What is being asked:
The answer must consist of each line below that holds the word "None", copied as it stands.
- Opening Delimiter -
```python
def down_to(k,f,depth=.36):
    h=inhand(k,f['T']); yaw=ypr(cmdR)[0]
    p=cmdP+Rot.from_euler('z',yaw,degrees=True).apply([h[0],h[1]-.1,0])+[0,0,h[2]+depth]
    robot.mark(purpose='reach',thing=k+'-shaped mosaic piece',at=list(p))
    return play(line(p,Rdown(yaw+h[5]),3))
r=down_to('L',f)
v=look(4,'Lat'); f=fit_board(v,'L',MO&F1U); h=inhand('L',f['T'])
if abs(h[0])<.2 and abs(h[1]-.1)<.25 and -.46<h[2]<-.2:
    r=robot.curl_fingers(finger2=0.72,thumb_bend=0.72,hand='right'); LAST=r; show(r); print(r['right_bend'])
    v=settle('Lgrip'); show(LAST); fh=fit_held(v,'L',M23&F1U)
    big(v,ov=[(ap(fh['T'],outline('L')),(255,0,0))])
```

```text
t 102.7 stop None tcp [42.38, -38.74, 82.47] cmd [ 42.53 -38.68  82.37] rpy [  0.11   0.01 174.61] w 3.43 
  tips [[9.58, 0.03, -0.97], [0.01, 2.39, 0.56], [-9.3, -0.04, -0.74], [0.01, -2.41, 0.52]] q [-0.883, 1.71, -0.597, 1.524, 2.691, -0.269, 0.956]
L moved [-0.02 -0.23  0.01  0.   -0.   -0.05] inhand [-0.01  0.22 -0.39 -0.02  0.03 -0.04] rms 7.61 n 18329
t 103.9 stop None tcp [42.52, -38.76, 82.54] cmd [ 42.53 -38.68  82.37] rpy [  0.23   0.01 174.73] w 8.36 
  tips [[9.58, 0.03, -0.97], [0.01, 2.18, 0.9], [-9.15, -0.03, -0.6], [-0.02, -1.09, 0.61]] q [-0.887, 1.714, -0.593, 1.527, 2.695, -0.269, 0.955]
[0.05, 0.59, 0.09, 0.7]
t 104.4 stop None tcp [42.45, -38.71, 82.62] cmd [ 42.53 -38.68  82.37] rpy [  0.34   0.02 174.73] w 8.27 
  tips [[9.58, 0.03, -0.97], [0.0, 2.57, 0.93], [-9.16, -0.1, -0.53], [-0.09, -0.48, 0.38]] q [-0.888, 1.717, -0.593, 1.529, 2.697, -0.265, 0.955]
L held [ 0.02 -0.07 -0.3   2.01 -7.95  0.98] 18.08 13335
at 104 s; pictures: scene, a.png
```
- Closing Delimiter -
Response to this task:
t 102.7 stop None tcp [42.38, -38.74, 82.47] cmd [ 42.53 -38.68  82.37] rpy [  0.11   0.01 174.61] w 3.43 
t 103.9 stop None tcp [42.52, -38.76, 82.54] cmd [ 42.53 -38.68  82.37] rpy [  0.23   0.01 174.73] w 8.36 
t 104.4 stop None tcp [42.45, -38.71, 82.62] cmd [ 42.53 -38.68  82.37] rpy [  0.34   0.02 174.73] w 8.27 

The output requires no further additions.